Подумай, так или иначе. Не торопись. Взвесь все за и против, прежде чем переезжать. Первую ошибку ты совершил, когда стал ходатайствовать о работе в мэрии. «Холост или женат?» — спросил тебя служащий. Ответ для него был очевиден. Ты вписал свой возраст в анкету: двадцать пять лет. Вид крепко сложенного тела, которое он разглядел по другую сторону окошечка, должен был снять у него всякие сомнения. Обомлев от твоего признания, чиновник поставил тебя в списке ожидания в самый конец. Знаешь, кого бы твой брак действительно осчастливил? Дон Микеле, которого, ты говоришь, ненавидишь. Верующих в Сан Грегорио Армено, которые обрадовались бы, что воспитали истинного христианина. Твоего брата, работающего бригадиром на Альфа Ромео, которому больше не пришлось бы краснеть, когда его товарищи с подозрительной настойчивостью стали бы расспрашивать о тебе. «Твой братишка еще неженат?» Нет, еще неженат! Еще не забрался на вершину! Имей мужество не прогибаться под давлением! Вопрошай Сивиллу в ее пещере! Спустись под землю, дабы выпытать у нее последние тайны!
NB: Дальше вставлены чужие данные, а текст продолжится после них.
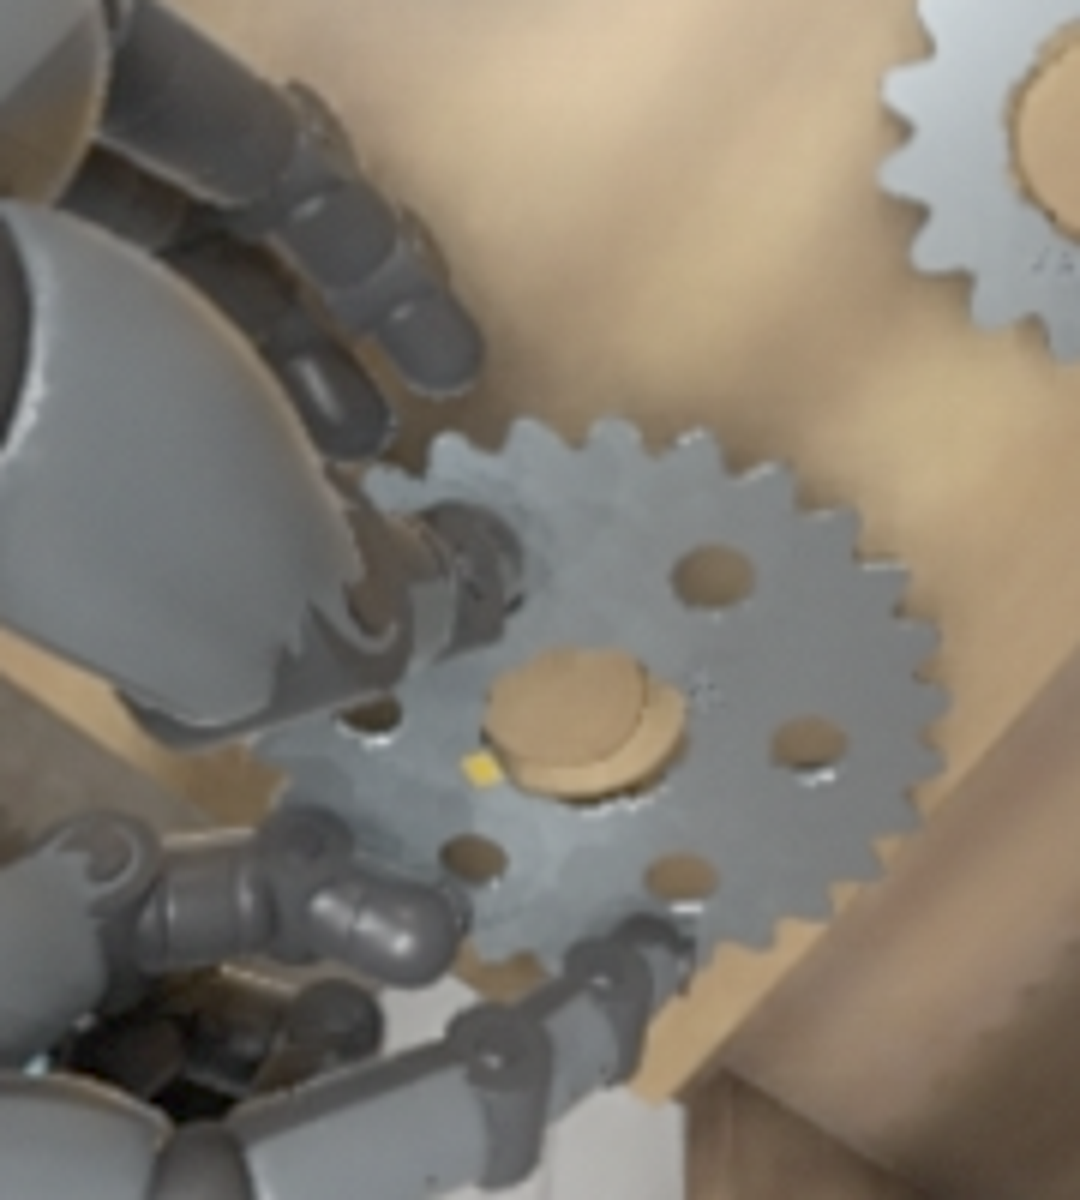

Но я знаю о чем ты думаешь, читая эти строки. «Что он несет про Кумы, Вергилия и пифию? К чему этот поэтический пафос? это трепетное обращение к омертвелой Античности? В то время как я мучаюсь, ожидая ответа по единственному важному для меня вопросу: дадут ли мне — да или нет — гарантию в банке, которую требует нотариус и без которой договор на квартиру уплывет у меня из-под носу?»
Недоверие? Скупость? Хочешь, я скажу тебе всю правду, какой бы позорной она не была для меня? Не может быть, впрочем, чтобы ты сам не понимал. Я не дам тебе согласия, которого ты добиваешься у меня, потому что… Нет! У меня рука не поднимется вывести на бумаге эти слова, которые черным по белому увековечат мой позор!
Мне придется дорисовать тебе полную картину счастья, которое переполняет меня с того самого момента, как выехав из Латиума через Террачина, чья монументальная арка обозначает границу бывшего королевства Бурбонов, я продвигаюсь по стране буйволов, олеандров и лимонных деревьев. Ничто не омрачает мою радость: летящий с моря ласкающий бриз, повозки, что тянут неровным тротом ослы, матроны, сидящие на краю дороги рядом со зрелыми арбузами, алые куски которого они предлагают изнывающим от жажды путешественникам, хриплая песнь пастуха, лежащего под буком за тростниковой изгородью, парусник в устье реки, сети, натянутые над желтоватой водой… И уже когда, начинается спуск к городу, и я ныряю в гущу улиц, проскользнув под бельем, висящим на проволоке… Но тут, когда я вдруг воздерживаюсь от похвалы дворцам, церквям, барочным пирамидам, монастырям, несравненному неаполитанскому декору, уголки твоих губ приподнимаются в скептической улыбке. «И впрямь? Неужели его взгляду милы только эти красоты и прелести? Когда же, наконец, он станет искренен?»